In an age of zero tolerance in schools, the U.S. Supreme Court is weighing the merits of random drug testing for public school students. ‘Hey, Teacher, Leave Them Kids Alone’

In an age of "zero tolerance" in schools, where students can be expelled for the high crime of aspirin possession, it should come as no surprise that the U.S. Supreme Court is weighing the merits of random drug testing for public school students wishing to participate in after-school activities.

"If you don't eat your meat, you can't have any pudding. How can you have any pudding if you don't eat your meat?"

The state of "kids’ rights" has deteriorated beyond what even Pink Floyd could have hallucinated in the 80’s. The "dark sarcasm" in today’s classrooms points to a deepening distrust and misunderstanding of our nation’s youth, who know all too well that adults aren’t quite willing or able to embrace "tomorrow’s leaders."

Their pants are too low. Their hair is too long…must be drugs.

On March 19, 2002, the Supreme Court heard oral arguments in Board of Education v. Earls (No. 01-332). The case stems from a Tecumseh, Oklahoma public school policy, implemented in 1998, that requires all middle school and high school students taking part in extracurricular activities to agree to random drug testing throughout the school year.

All those degenerates seeking the seedy pursuits of chess club, chorus and cheerleading have to first prove they’re clean. Even the Future Homemakers of America and the math club have to pee in a cup upon request. And, of course, there are our precious athletes who someday might win the right to represent our country at the Olympics, and pee in a cup at a much higher level.

"You! Yes, you behind the bike shed. Stand still, laddie..."

It apparently hasn’t occurred to anyone that those students participating in after-school events are the very same kids we hold up as examples of what all kids should be doing to stay out of trouble. If they want to test, why not start with kids hanging out in front of the Circle K? Perhaps they’ve already written them off.

In 1995, the Supreme Court ruled that schools may test their athletes for drugs, making an exception to the general rule that there has to be reasonable suspicion of wrongdoing before administering a test. The Court reasoned that student athletes who undress in crowded locker rooms already have a lower expectation of privacy. Athletes using drugs could also be a danger to themselves or others on the field, according to the Court.
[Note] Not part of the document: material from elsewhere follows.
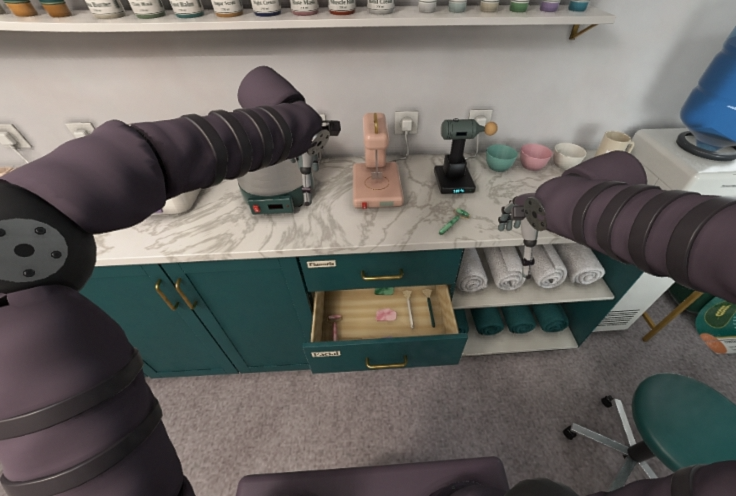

A reasonable extension of that decision, according to Tecumseh officials, is to apply similar standards to students in other after-school activities. It’s wrong to single out athletes. After all, most, if not all, students take gym class where they must undress in a locker room.

Of course, by that logic, perhaps we should start drug testing regulars at all those trendy spas and health clubs downtown. People in spandex have a much lower expectation of privacy.

Justice Stephen Breyer, who voted in the 6-3 majority in the 1995 case, seems eager to support the Oklahoma school’s policy: "It’s hard for me to see if I came out one way (in 1995) I’d come out differently here."

The Bush Administration also appears to be supporting the Tecumseh school district, as is a laundry list of organizations such as the Drug-Free Schools Coalition. Deputy Solicitor General Paul Clement went so far as to say universal testing would be constitutional.

The Tecumseh plan doesn’t sit well with Justice Sandra Day O’Connor though. Noting that students involved in wholesome after-school activities were less likely than their peers to use drugs, O’Connor stated, "It’s just so odd…It’s counterintuitive, isn’t it?"

It is to Lindsey Earls. She’s the once-captain of the Tecumseh academic quiz team who sued over a 1998 drug test by the school, which she passed. Earls, a self-described "goodie two-shoes," now attends Dartmouth College. "The constitutional rights of a lot of students are at stake here," said Earls. Get ready America, she’s one of "tomorrow’s leaders."

The Court’s decision is expected by early summer. All indications are that this will be "just another brick in the wall."